3 would have prevailed on the merits of the prior action had the case not been dismissed. We disagree. I. Special Motions To Strike A SLAPP suit is one in which a plaintiff “seeks to chill or punish a party’s exercise of constitutional rights to free speech and to petition the government for redress of grievances.” (Rusheen v. Cohen (2006) 37 Cal.4th 1048, 1055 (Rusheen).) SLAPP suits may be disposed of summarily by a special motion to strike under section 425.16, which is “a procedure where the trial court evaluates the merits of the lawsuit using a summary- judgment-like procedure at an early stage of the litigation.” (Varian Medical Systems, Inc. v.

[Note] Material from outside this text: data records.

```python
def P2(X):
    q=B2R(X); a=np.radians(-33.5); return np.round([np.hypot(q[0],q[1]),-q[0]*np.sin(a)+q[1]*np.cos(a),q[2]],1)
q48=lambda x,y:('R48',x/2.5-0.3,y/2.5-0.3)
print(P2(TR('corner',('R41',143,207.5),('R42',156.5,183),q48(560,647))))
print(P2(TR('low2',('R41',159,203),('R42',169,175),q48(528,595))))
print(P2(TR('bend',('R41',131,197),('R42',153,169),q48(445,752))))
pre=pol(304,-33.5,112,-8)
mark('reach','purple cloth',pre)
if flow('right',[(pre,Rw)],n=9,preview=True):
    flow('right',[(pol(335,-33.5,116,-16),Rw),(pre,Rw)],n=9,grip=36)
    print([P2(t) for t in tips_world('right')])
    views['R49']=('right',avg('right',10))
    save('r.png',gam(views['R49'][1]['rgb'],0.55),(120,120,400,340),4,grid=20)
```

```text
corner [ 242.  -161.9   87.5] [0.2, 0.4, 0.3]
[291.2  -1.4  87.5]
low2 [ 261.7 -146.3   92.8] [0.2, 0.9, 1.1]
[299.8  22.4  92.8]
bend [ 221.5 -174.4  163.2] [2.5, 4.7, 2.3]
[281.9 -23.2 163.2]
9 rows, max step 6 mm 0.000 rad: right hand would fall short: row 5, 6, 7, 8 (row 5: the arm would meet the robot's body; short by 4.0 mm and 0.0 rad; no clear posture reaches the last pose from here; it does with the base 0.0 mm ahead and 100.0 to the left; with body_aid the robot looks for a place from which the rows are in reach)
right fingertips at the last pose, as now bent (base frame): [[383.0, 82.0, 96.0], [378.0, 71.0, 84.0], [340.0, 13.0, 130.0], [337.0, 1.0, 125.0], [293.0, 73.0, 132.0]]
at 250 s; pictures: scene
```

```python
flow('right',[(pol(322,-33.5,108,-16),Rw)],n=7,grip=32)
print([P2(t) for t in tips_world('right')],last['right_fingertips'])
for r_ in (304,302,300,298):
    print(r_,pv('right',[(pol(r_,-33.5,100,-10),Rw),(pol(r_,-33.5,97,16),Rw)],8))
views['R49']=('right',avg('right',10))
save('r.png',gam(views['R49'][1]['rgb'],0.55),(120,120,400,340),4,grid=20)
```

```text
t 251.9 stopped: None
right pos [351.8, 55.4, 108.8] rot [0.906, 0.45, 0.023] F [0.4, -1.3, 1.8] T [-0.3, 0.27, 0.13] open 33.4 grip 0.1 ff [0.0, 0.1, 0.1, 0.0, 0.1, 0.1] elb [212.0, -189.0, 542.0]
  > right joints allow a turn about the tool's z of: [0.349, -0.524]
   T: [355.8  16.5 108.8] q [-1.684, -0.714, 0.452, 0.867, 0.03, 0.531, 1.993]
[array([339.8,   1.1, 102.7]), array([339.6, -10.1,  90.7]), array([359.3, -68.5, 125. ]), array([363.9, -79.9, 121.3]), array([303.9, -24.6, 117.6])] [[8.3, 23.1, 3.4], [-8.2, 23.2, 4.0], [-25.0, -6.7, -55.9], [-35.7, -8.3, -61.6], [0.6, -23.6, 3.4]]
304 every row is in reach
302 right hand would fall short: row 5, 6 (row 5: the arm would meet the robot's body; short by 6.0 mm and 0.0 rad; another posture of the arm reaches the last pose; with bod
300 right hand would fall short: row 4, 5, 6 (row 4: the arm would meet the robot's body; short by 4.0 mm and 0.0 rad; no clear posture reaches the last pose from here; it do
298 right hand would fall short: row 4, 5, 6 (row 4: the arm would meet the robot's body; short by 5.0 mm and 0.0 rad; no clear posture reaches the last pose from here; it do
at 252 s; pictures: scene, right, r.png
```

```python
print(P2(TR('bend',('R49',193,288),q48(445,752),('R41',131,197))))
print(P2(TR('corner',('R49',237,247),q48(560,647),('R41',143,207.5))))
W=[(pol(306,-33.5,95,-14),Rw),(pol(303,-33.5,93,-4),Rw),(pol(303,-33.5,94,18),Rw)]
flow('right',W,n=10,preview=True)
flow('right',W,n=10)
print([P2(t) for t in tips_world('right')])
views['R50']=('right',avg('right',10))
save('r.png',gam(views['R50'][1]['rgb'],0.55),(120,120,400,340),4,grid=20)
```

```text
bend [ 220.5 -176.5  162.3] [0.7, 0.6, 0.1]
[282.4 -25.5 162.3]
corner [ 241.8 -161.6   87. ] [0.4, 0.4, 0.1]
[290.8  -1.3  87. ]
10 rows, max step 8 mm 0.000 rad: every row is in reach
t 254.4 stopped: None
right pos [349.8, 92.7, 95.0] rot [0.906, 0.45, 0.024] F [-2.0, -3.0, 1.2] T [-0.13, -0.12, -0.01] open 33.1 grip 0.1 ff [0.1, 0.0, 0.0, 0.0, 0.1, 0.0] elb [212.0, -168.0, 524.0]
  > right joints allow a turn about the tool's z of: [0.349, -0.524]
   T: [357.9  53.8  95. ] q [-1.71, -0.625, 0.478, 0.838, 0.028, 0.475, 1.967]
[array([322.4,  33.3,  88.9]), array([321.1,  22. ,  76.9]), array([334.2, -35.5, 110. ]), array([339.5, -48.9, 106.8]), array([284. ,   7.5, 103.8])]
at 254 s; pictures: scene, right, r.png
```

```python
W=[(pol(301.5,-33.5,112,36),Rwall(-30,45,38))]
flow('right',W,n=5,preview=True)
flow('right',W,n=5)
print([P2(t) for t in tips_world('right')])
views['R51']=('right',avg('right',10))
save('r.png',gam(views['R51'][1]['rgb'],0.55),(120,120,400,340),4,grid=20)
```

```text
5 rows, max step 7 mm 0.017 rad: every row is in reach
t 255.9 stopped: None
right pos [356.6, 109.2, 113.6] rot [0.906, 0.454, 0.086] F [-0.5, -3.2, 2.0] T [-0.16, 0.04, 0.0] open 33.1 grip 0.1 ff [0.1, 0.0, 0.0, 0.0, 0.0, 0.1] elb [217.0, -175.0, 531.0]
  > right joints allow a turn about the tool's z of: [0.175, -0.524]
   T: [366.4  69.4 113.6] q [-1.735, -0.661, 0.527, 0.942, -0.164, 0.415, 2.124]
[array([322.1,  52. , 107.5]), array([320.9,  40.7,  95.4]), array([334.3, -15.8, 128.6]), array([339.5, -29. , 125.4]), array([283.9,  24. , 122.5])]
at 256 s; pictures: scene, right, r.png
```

Delfino (2005) 35 Cal.4th 180, 192.) The statute provides: “A cause of action against a person arising from any act of that person in furtherance of the person’s right of petition or free speech under the United States Constitution or the California Constitution in connection with a public issue shall be subject to a special motion to strike, unless the court determines that the plaintiff has established that there is a probability that the plaintiff will prevail on the claim.” (§ 425.16, subd. (b)(1).) Subdivision (e)(2) of section 425.16 identifies a general category of protected activities of petition or free speech, namely, “any written or oral statement or writing made in connection with an issue under consideration or review by a legislative, executive, or judicial body, or any other official proceeding authorized by law.” While not all attorney conduct undertaken in connection with litigation is protected by section 425.16, courts “have adopted ‘a fairly expansive view of what constitutes litigation-related activities.’ ” (Optional Capital, Inc. v. Akin Gump Strauss, Hauer & Feld LLP (2017) 18 Cal.App.5th 95, 113.) And, generally, courts have held “ ‘[t]he filing of lawsuits is an aspect of the First

4 Amendment right of petition’ [citation], and thus is a protected activity under the anti-SLAPP statute.” (Sheley v. Harrop (2017) 9 Cal.App.5th 1147, 1165– 1166; Rusheen, supra, 37 Cal.4th at p. 1056 [acts in furtherance of the right of petition include “communicative conduct such as the filing, funding, and prosecution of a civil action.”].) II. Impact of Dismissal Plaintiffs argue that their voluntary dismissal of the April complaint rendered the case closed and left the court without authority to consider any subsequent filings, including Miller’s motion for attorney’s fees and costs. Relevant authority holds otherwise. As a threshold matter, plaintiffs cite no authority supporting their position. “Appellate briefs must provide argument and legal authority for the positions taken. ‘When an appellant fails to raise a point, or asserts it but fails to support it with reasoned argument and citations to authority, we treat the point as waived.’ ” (Nelson v. Avondale Homeowners Assn.